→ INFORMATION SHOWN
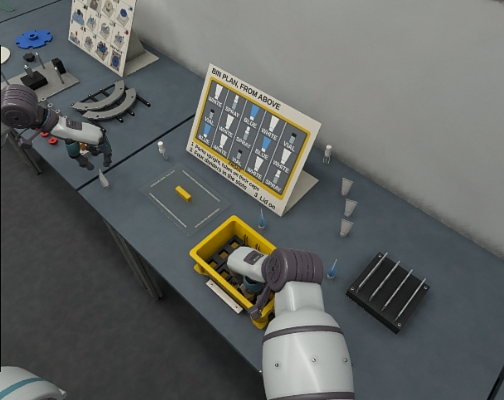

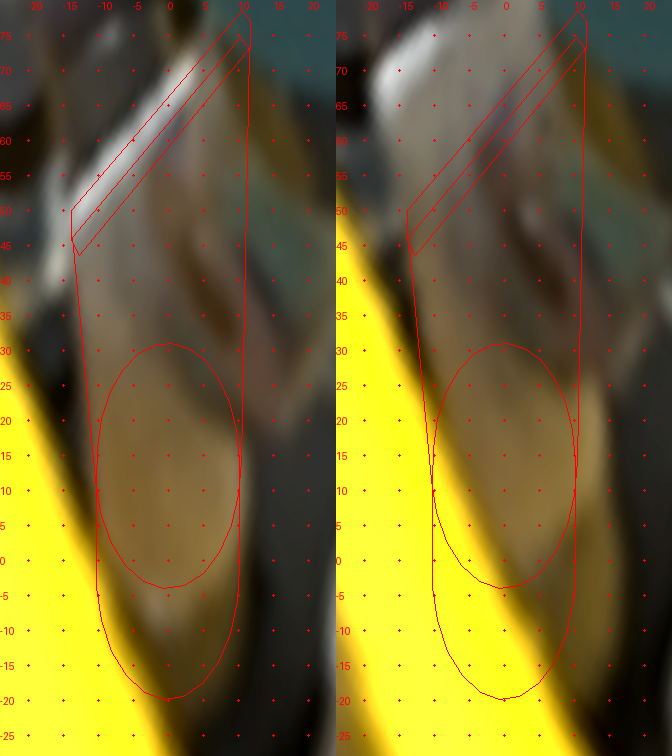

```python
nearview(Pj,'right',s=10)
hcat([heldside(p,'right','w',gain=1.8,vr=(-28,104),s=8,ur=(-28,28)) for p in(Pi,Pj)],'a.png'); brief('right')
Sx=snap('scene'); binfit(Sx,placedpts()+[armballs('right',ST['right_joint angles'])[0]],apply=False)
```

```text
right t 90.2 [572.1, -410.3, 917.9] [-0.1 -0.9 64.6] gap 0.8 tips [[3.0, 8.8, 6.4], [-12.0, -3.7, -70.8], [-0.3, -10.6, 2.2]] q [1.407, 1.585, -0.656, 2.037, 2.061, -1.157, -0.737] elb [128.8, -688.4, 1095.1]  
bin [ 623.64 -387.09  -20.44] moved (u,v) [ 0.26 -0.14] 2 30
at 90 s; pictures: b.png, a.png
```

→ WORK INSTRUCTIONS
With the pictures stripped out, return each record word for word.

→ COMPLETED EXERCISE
```python
nearview(Pj,'right',s=10)
hcat([heldside(p,'right','w',gain=1.8,vr=(-28,104),s=8,ur=(-28,28)) for p in(Pi,Pj)],'a.png'); brief('right')
Sx=snap('scene'); binfit(Sx,placedpts()+[armballs('right',ST['right_joint angles'])[0]],apply=False)
```

```text
right t 90.2 [572.1, -410.3, 917.9] [-0.1 -0.9 64.6] gap 0.8 tips [[3.0, 8.8, 6.4], [-12.0, -3.7, -70.8], [-0.3, -10.6, 2.2]] q [1.407, 1.585, -0.656, 2.037, 2.061, -1.157, -0.737] elb [128.8, -688.4, 1095.1]  
bin [ 623.64 -387.09  -20.44] moved (u,v) [ 0.26 -0.14] 2 30
at 90 s; pictures: b.png, a.png
```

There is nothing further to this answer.